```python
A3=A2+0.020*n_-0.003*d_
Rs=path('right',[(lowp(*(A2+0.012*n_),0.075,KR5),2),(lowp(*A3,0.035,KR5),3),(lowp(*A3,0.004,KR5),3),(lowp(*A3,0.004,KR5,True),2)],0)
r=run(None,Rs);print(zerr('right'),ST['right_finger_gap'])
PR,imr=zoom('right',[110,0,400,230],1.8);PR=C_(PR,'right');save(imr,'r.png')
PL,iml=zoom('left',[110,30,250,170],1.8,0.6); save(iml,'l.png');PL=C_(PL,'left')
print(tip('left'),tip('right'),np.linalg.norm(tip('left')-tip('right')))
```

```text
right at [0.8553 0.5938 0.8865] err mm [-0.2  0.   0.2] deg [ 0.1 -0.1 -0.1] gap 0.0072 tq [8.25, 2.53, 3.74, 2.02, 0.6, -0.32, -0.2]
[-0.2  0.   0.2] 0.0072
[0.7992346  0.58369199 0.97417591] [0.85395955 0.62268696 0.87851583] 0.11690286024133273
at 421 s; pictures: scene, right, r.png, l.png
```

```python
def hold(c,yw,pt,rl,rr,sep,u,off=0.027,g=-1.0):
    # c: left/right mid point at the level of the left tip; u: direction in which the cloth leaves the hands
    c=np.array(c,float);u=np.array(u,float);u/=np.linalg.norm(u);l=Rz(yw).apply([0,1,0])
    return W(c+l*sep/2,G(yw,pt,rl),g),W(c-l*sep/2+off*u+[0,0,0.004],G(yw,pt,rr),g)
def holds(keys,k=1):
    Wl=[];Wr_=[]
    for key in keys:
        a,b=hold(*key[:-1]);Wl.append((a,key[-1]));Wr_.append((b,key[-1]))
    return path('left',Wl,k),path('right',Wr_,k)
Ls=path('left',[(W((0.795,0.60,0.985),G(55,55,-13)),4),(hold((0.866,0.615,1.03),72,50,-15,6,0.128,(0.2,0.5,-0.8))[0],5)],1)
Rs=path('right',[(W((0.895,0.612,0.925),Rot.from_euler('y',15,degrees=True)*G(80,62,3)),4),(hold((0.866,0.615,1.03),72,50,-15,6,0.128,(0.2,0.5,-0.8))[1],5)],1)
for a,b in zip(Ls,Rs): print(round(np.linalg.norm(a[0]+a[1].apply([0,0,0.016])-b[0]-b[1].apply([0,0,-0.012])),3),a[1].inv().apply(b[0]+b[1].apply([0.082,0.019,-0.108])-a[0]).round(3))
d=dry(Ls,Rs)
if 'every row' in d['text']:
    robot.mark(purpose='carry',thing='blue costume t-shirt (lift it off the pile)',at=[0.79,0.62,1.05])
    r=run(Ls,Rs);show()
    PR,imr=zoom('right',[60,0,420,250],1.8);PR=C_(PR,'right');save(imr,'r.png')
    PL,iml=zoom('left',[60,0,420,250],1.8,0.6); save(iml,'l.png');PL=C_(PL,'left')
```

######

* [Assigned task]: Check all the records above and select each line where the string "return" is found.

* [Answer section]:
    return W(c+l*sep/2,G(yw,pt,rl),g),W(c-l*sep/2+off*u+[0,0,0.004],G(yw,pt,rr),g)
    return path('left',Wl,k),path('right',Wr_,k)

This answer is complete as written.